When I saw Van Doren in class that morning for the first time, his hair was gray and I had no idea of his age (fifty-eight), which was anyway irrelevant for he didn’t seem old but ageless, like the visage of one of the presidents on Mount Rushmore. His face had that craggy granite look of being hewn or chiseled by hard-won experience and knowledge, but it wasn’t grim or set in a stare of stony, locked-away wisdom. His eyes gave off a love of his work (which included the students seated before him) and the world, and he had a playful and wry sense of humor. To Allen Tate he was “the scholarly looking poet who always looks as if … he were going to say grace, but says instead damn.”
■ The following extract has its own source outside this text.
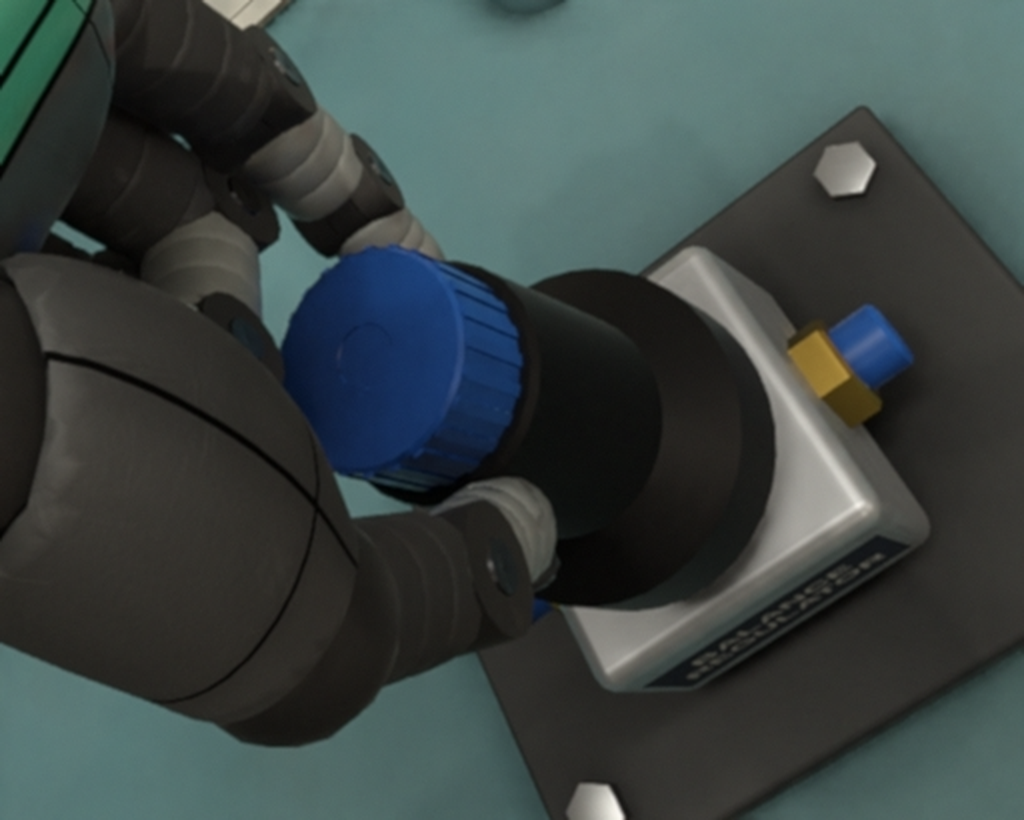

The Noble Voice was the title Van Doren gave one of his books, and it was also an apt description of his own way of speaking—mellow, thoughtful, dignified without being formal. His voice was familiar to radio fans across the country, who heard him discuss great works of literature on “Invitation to Learning.” Van Doren retained a flat midwestern accent (he was the fourth of five sons of an Illinois country doctor) that made me feel at home. He wasn’t afraid to sound his r ’s, and he spoke at a measured, leisurely pace, letting the words come out without being clipped at the end or hurried along like the New York traffic. He anglicized foreign words when he pronounced them, speaking of Don Quixote as “Quicks-ott,” with the x sounding, rather than in the Spanish manner of “Key-ho-tay.” He said with a wry smile that if we followed that style, we would have to call the capital of France “Paree,” and he preferred plain “Paris.”
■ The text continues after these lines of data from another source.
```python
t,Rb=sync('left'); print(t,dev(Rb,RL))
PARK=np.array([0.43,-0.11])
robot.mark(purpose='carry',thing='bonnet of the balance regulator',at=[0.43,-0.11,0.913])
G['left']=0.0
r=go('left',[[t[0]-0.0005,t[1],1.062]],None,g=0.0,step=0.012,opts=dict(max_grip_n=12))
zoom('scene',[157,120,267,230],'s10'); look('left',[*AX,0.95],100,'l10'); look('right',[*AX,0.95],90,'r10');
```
Hearing that plain midwestern accent, as well as the plain thinking behind it, bolstered my confidence, proving that people from the hinterlands could make it in East Coast literary circles. It gave me courage to speak to some of my new classmates, jostling down the steps of Hamilton Hall after a lecture.
“Hey, Van Doren’s great, huh?” I said.
One of them shrugged, and in a nasal New Yorkese said, “I dunno, he’s a little too midwestuhn.”
“Yeah, that’s it!” I blurted out.
It was not just the familiar accent that made it easier to knock at the door of Van Doren’s office and introduce myself later that semester. It was also the kindness in the older man’s eyes, in his whole demeanor.
“May I come in?”
“Please.”
Professor Van Doren greeted me as a fellow midwesterner and fellow lover of words and stories. I told him about the impact of reading his essay “Education by Books” and mentioned that a friend of mine from high school, John Sigler, had been one of his student hosts when he gave a reading at Dartmouth. Van Doren said he wished he’d known: “I would have told him you were a student of mine.”
I left his office in Hamilton Hall not only feeling welcomed and acknowledged but somehow made safe in that alien place, intimidating city and sophisticated college. I had the reassuring sense that because such a man was here, no deep-down harm could come to me, no malevolence invade the grace of his plain goodness.
A student whose poetry Van Doren had encouraged (this was four years before I met him myself) came running into the office of the Columbia English department saying, “I just saw the light!” Most of the professors there thought the student’s claim of a visionary experience meant he had finally cracked. The only one who wanted to hear about it was Mark Van Doren. More than forty-five years later, that former student, Allen Ginsberg, tells me, “At Columbia I found nourishment from Van Doren—spiritual nourishment. He had a spiritual gift.”